Cytat:W trendzie zwyżkującym wolumen powinien rosnąć w miarę wzrostu cen, zaś w miarę spadku cen jego wartość powinna spadać.
Analogicznie
w trendzie zniżkującym wolumen powinien rosnąć w miarę spadku cen, zaś w miarę wzrostu cen jego wartość powinna spadać.

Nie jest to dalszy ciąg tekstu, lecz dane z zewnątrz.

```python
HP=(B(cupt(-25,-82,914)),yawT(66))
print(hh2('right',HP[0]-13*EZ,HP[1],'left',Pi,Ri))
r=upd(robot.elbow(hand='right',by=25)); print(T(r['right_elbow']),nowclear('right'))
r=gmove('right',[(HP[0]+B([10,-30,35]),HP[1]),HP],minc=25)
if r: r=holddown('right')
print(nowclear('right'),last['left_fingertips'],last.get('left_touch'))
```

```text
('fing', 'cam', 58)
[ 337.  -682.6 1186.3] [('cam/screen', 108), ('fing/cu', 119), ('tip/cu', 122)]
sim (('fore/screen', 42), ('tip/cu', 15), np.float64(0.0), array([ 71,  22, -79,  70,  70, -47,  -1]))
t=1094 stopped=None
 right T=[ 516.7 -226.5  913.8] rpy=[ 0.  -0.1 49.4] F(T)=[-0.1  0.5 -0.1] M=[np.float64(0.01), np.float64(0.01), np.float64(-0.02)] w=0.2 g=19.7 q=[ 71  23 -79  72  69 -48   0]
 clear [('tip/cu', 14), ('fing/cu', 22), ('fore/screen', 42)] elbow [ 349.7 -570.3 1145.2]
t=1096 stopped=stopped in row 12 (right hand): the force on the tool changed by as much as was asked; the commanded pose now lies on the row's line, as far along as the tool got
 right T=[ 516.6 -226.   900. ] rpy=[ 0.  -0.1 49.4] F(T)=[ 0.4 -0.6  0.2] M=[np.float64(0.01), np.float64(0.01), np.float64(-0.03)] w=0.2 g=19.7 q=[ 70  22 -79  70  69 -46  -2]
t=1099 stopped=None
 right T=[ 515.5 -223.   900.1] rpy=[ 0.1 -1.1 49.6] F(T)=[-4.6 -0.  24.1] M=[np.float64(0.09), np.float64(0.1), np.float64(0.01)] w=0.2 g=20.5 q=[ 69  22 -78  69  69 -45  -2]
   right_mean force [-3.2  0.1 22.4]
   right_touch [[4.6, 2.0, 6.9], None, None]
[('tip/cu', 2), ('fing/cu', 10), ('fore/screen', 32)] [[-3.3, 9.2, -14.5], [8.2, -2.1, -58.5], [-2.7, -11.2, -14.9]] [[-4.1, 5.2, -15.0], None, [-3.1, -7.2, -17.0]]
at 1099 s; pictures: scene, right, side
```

Krótko mówiąc jeśli w danym ruchu wyższego rzędu wolumen rośnie, to definiuje on kierunek trendu. Ma to także pewne swoje uzasadnienie. Trend się pojawia jak na rynek wchodzą coraz nowsi gracze. Przed szczytem lub właśnie na nim obroty powinny być jedne z najwyższych. Jedni kupują, Ci co wchodzą za późno, a wytrawni już się papierów pozbywają. Potem zaczyna spadać. Im bardziej spadają tym straty tych co wzięli na górce robią się większe i w panice oddają znów tym co w ekstremum ponownie wchodzą w papier.
To jednak zachowanie idealne. Ono nie zawsze ma odbicie, bo dochodzą inne procesy rynkowe. Np wprowadzanie HFT, albo zmiany w prawie, podatkach itp. Tym niemniej zawsze warto uważać na sesje z bardzo dużym wolumenem przy długotrwałych trendach. Dywergencje między ceną a kursem są wtedy pewnym znakiem ostrzegawczym. Kurs rośnie, ale wolumen już nie. To znaczy, że już mało osób kupuje, co oznaczać może, że kupili wszyscy i nie będzie komu sprzedać drożej.